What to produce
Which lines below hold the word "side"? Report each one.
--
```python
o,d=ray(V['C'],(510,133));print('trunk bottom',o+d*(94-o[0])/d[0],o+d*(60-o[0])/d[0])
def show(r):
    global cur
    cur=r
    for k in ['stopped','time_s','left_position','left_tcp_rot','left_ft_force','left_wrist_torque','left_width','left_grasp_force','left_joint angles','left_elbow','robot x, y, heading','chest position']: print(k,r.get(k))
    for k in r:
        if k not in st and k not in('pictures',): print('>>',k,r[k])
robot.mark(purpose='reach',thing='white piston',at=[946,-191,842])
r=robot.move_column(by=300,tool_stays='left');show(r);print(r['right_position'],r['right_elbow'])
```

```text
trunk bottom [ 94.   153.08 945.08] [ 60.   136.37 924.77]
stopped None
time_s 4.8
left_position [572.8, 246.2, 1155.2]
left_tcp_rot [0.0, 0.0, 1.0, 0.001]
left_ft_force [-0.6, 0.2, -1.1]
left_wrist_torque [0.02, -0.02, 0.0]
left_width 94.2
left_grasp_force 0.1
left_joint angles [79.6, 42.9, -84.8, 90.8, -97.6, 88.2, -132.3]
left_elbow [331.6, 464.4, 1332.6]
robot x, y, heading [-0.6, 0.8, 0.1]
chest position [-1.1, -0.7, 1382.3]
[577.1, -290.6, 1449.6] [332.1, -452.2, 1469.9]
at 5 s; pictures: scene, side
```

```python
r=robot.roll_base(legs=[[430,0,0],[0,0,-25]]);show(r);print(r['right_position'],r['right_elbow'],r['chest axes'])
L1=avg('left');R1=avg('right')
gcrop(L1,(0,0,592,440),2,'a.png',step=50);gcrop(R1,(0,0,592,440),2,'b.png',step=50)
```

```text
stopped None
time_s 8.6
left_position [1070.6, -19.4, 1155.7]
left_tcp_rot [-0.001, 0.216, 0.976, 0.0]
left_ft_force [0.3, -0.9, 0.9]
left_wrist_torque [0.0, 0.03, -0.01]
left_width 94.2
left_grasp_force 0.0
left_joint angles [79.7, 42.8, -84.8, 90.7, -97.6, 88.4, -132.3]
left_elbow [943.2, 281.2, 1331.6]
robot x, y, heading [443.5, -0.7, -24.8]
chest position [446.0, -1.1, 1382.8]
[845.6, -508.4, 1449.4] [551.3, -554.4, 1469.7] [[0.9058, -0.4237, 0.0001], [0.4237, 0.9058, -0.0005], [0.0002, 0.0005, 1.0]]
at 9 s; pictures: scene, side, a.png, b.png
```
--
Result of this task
at 5 s; pictures: scene, side
at 9 s; pictures: scene, side, a.png, b.png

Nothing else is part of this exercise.